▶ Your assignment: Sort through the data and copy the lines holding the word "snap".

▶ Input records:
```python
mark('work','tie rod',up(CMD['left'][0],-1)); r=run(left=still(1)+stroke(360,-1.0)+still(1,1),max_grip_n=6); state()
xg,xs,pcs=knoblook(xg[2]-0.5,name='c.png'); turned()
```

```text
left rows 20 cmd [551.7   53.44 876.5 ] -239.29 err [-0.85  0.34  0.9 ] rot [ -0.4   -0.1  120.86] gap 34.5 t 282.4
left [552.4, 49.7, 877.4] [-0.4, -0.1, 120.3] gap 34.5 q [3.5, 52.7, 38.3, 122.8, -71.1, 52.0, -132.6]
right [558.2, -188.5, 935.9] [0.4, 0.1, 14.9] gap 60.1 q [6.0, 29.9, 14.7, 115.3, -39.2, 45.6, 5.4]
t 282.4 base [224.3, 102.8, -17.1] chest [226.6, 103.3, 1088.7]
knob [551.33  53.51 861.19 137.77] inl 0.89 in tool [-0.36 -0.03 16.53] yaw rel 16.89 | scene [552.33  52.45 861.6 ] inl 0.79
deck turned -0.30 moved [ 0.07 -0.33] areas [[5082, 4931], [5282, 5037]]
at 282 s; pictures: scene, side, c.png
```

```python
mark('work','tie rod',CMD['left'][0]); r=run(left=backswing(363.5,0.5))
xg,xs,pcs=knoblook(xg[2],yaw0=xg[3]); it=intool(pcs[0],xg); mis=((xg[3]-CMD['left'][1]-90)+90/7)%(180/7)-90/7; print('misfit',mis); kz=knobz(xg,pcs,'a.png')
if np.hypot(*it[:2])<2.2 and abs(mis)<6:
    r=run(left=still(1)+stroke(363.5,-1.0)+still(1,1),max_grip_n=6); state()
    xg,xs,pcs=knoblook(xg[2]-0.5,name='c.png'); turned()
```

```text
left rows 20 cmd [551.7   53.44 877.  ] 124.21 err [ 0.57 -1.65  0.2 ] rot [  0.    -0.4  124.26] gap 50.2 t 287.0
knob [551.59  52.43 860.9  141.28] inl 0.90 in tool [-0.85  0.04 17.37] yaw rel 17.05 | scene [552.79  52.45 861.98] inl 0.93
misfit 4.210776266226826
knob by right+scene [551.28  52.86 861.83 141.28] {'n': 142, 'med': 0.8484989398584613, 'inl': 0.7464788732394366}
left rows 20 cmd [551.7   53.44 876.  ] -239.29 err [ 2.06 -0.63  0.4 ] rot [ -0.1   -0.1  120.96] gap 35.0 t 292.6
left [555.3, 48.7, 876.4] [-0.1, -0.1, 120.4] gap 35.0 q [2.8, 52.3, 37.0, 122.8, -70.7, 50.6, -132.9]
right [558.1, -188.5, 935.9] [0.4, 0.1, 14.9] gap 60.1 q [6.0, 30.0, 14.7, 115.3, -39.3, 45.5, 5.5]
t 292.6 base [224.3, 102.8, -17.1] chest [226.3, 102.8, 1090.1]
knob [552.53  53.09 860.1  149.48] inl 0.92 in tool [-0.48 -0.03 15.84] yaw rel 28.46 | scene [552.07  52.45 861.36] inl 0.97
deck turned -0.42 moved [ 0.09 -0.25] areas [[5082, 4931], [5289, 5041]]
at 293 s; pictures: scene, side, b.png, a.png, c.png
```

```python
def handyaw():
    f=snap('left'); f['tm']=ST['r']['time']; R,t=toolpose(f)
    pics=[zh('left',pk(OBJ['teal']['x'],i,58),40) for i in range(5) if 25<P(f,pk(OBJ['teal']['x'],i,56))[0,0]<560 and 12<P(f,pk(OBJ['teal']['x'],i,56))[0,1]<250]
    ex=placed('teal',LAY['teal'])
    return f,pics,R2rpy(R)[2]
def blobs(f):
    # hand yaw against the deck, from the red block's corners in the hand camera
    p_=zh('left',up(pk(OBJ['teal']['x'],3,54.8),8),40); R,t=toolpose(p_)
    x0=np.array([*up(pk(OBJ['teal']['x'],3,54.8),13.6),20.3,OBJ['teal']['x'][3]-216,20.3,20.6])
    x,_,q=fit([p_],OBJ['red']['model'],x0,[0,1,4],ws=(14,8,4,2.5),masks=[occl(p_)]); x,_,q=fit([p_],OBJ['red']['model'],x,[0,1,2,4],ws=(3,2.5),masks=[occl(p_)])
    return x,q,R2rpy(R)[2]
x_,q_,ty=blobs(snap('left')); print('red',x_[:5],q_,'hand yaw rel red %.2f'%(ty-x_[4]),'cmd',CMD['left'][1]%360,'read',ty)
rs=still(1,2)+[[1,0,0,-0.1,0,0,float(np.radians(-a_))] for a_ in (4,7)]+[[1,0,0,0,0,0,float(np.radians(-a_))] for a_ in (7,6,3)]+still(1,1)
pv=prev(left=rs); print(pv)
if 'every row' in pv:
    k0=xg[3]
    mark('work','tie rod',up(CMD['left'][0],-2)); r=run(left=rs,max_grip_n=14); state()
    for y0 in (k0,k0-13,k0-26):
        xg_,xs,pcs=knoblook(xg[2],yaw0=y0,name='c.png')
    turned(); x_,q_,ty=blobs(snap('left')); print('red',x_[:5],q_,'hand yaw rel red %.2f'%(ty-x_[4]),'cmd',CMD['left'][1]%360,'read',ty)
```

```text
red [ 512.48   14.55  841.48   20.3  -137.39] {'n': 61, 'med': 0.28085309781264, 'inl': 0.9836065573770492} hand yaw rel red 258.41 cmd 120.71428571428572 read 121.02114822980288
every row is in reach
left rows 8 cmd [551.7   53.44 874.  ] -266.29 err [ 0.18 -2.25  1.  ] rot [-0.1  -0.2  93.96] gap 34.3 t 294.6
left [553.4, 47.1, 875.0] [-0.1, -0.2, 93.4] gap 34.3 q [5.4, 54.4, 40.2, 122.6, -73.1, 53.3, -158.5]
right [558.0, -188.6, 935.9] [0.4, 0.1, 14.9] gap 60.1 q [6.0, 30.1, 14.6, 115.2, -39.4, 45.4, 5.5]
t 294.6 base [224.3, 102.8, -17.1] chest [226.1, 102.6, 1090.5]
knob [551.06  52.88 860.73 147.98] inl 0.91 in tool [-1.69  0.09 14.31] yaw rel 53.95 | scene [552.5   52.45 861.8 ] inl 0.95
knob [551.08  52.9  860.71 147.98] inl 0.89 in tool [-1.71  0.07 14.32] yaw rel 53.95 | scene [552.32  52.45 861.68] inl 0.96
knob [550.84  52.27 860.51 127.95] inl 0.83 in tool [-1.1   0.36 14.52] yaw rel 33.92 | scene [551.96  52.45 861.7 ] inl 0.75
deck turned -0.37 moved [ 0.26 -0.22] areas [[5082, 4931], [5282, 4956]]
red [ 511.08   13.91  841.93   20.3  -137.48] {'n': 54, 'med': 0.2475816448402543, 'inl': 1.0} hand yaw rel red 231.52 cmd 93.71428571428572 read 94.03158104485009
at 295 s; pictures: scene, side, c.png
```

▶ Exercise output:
    f=snap('left'); f['tm']=ST['r']['time']; R,t=toolpose(f)
x_,q_,ty=blobs(snap('left')); print('red',x_[:5],q_,'hand yaw rel red %.2f'%(ty-x_[4]),'cmd',CMD['left'][1]%360,'read',ty)
    turned(); x_,q_,ty=blobs(snap('left')); print('red',x_[:5],q_,'hand yaw rel red %.2f'%(ty-x_[4]),'cmd',CMD['left'][1]%360,'read',ty)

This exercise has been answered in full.